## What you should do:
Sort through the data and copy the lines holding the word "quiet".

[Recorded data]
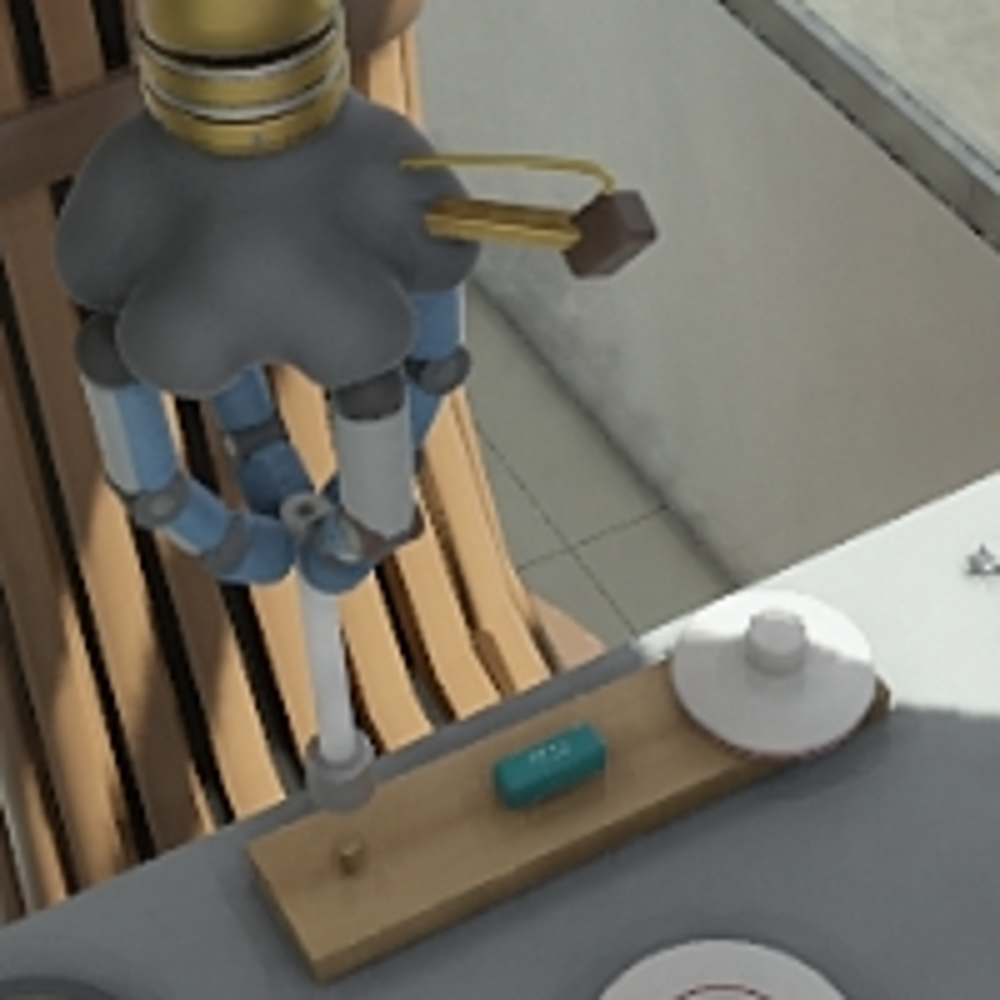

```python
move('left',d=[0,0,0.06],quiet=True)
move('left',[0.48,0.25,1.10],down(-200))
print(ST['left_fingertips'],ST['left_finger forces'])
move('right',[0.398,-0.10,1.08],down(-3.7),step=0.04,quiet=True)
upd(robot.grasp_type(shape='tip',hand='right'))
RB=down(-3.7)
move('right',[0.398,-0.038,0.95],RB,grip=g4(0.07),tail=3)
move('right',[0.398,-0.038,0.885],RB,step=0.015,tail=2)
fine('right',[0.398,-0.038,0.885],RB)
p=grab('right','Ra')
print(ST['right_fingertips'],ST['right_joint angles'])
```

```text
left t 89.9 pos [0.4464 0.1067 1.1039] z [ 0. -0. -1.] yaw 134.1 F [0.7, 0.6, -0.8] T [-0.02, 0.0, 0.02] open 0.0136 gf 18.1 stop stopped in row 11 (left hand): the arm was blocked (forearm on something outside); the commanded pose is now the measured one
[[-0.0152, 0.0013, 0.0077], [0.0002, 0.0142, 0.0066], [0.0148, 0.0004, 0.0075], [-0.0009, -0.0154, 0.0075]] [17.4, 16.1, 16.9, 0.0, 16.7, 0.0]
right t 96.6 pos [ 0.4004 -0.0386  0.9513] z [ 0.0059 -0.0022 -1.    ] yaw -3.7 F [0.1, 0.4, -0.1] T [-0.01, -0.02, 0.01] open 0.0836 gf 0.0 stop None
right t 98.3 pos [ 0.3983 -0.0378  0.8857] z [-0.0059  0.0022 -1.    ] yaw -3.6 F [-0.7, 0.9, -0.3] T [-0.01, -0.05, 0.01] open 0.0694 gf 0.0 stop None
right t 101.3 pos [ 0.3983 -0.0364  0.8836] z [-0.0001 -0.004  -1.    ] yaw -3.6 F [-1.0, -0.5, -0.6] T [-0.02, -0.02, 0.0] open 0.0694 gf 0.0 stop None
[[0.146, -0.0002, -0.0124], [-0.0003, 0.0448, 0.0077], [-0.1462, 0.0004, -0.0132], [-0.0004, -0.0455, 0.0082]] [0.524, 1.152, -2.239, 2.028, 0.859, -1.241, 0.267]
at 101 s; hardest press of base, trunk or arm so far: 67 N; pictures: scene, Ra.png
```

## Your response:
move('left',d=[0,0,0.06],quiet=True)
move('right',[0.398,-0.10,1.08],down(-3.7),step=0.04,quiet=True)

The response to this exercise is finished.